In der Aufbauphase der Streitkräfte stellte die militärische Führung der Bundeswehr den Bedarf von normalspurigen Lokomotiven der 400 PS-Klasse, von Maschinen mit 200 PS und für die Deutsche Marine von Schmalspurlokomotiven der Spurweite 600 mm fest. Daran waren die für die Beschaffung zuständigen Stellen des Bundesamtes für Wehrtechnik und Beschaffung (BWB) in Koblenz gebunden. Für die Lieferung der 400-PS Maschinen kamen fast alle in der Bundesrepublik Deutschland existierenden Lokfabriken in Betracht und wurden daher auch in die damalige Ausschreibung einbezogen. Die Konstruktionsbasis der Anfang der Fünfziger Jahre gebauten Diesellokomotiven bildeten die Wehrmachtslokomotiven WR 200 und WR 360, die in der Nachkriegszeit als V 20 und V 36 bezeichnet wurden.

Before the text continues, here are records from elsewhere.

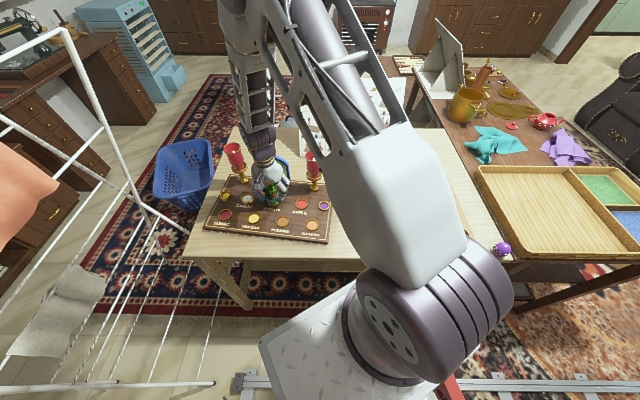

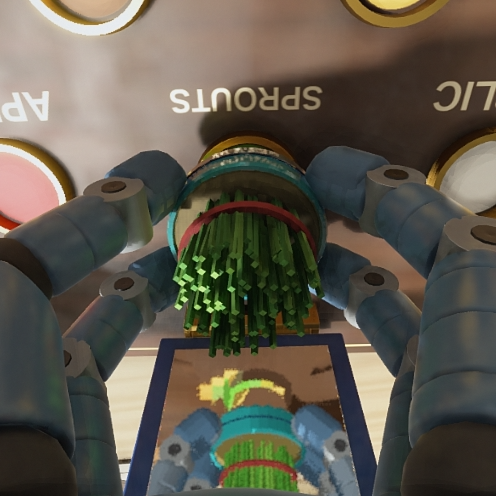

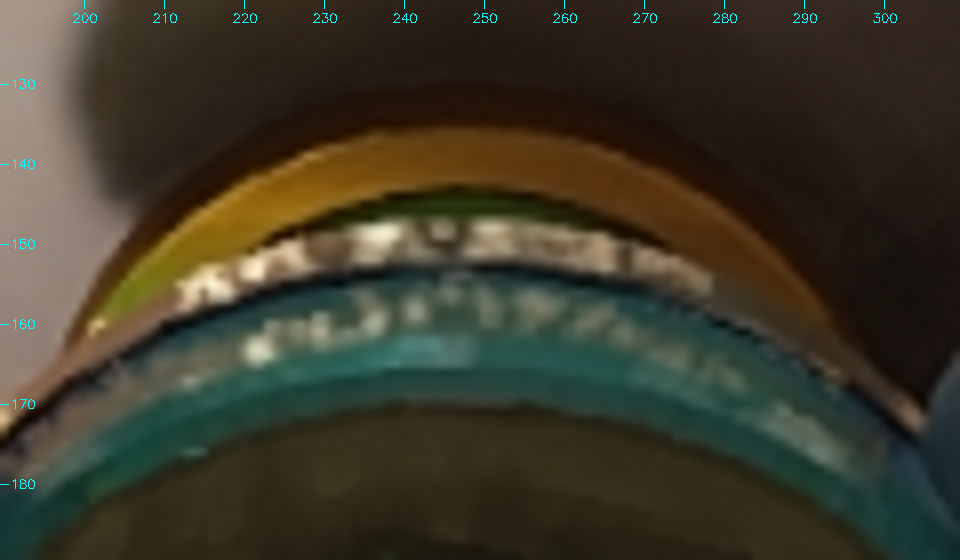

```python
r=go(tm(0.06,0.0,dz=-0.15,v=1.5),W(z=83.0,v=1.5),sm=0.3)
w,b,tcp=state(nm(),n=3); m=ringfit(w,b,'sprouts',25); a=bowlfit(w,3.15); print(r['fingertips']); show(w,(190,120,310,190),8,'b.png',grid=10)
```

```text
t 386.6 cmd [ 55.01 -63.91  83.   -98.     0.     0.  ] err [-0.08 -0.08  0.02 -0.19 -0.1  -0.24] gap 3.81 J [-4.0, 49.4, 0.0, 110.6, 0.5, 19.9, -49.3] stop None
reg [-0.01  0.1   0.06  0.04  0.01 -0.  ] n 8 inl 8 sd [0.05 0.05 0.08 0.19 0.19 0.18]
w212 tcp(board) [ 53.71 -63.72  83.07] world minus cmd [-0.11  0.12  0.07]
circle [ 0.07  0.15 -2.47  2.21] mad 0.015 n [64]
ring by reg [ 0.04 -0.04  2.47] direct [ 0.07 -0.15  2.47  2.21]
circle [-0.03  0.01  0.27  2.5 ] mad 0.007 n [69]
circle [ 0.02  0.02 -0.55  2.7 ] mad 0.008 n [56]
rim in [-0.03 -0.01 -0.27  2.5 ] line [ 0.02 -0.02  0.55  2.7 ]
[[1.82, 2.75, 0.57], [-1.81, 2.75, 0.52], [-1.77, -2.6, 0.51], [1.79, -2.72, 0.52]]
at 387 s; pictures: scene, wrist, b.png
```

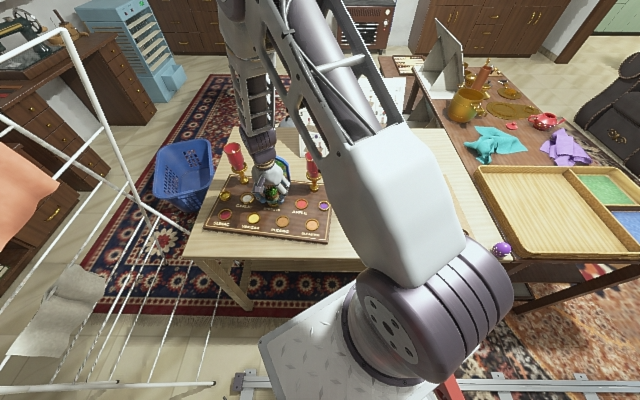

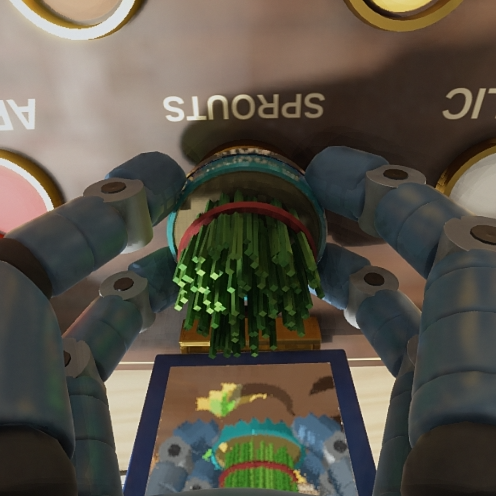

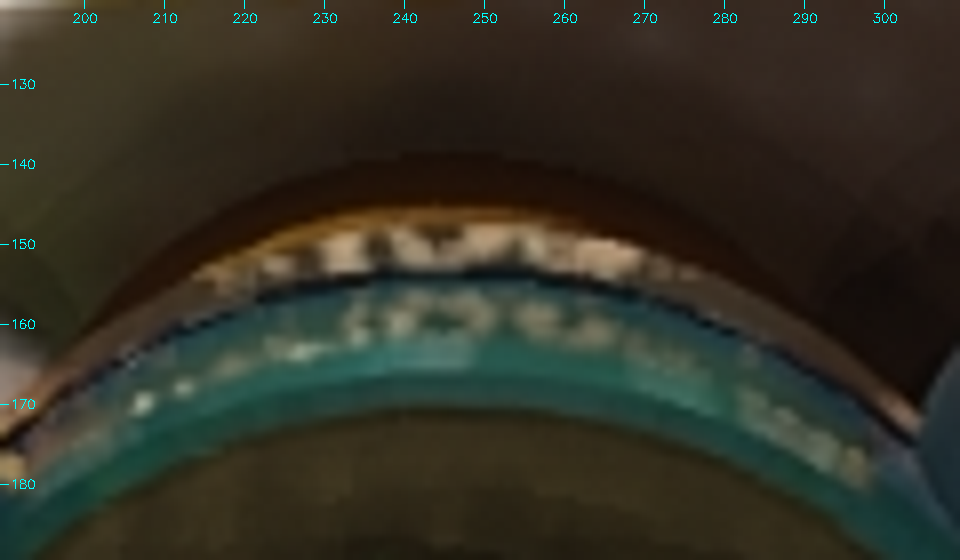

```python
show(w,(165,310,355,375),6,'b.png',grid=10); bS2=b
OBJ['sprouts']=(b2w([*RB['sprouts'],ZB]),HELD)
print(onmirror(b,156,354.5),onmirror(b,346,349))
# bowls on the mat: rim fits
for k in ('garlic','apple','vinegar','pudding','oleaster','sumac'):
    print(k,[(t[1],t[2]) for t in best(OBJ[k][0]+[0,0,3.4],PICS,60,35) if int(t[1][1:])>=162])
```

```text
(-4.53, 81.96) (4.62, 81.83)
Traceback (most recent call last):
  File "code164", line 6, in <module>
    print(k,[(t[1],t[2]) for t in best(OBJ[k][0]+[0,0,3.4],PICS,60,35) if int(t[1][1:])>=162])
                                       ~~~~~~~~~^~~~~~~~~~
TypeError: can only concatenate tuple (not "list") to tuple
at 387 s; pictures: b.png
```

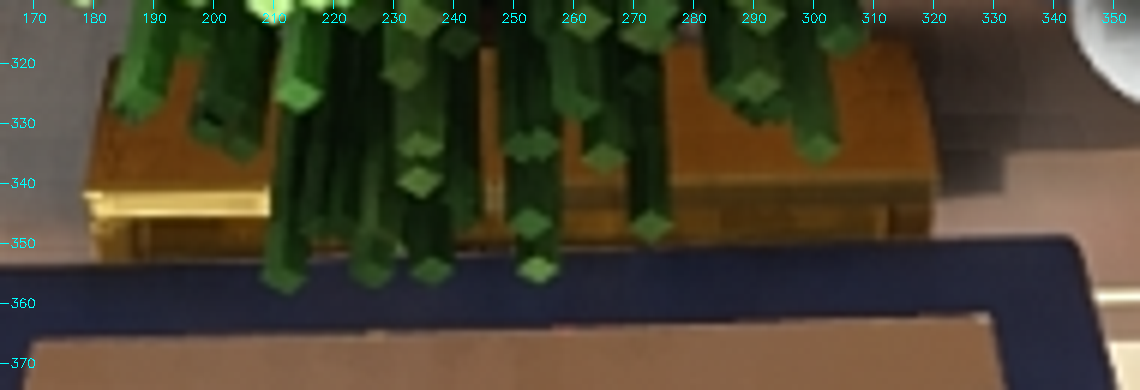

Noch existierende Maschinen dieser bewährten Konstruktionen waren nach Kriegsende schnell neuen Verwendungen bei den Alliierten Streitkräften, der Deutschen Bundesbahn und in der Industrie zugeführt worden. Es galt daher ab 1956 den Markt zu sichten und das am besten geeignete Material herauszufinden. Dadurch entstand bei den 400 PS-Lokomotiven die vorhandene Typenvielfalt. Alle Fahrzeuge wurden als Truppenversuchs-Modelle (T-Modelle) beschafft. Die 200 PS-Klasse wurde vom damaligen Marktführer KHD Deutz geliefert. Mit der Deutz KS 230 B wurde dann das erste Standard-Modell (S-Modell) eingeführt und beschafft.
Die nur im Bereich der Marine eingesetzten Schmalspurlokomotiven waren Produkte der Diepholzer Maschinenfabrik DIEMA. Nach zwei Vorauslokomotiven DS 60 erfolgte die Konstruktion der nach Bundeswehrvorstellungen modifizierten DS 90, die in einer Stückzahl von 18 Maschinen an die Marinemunitionsdepots Aurich und Kiel Laboe geliefert wurden.
Die Erhaltung und Ausstellung repräsentativer Vertreter des vorstehend angeführten Eisenbahnmaterials ist Ziel der Sammlung im Erlebnisbahnhof Westerwald.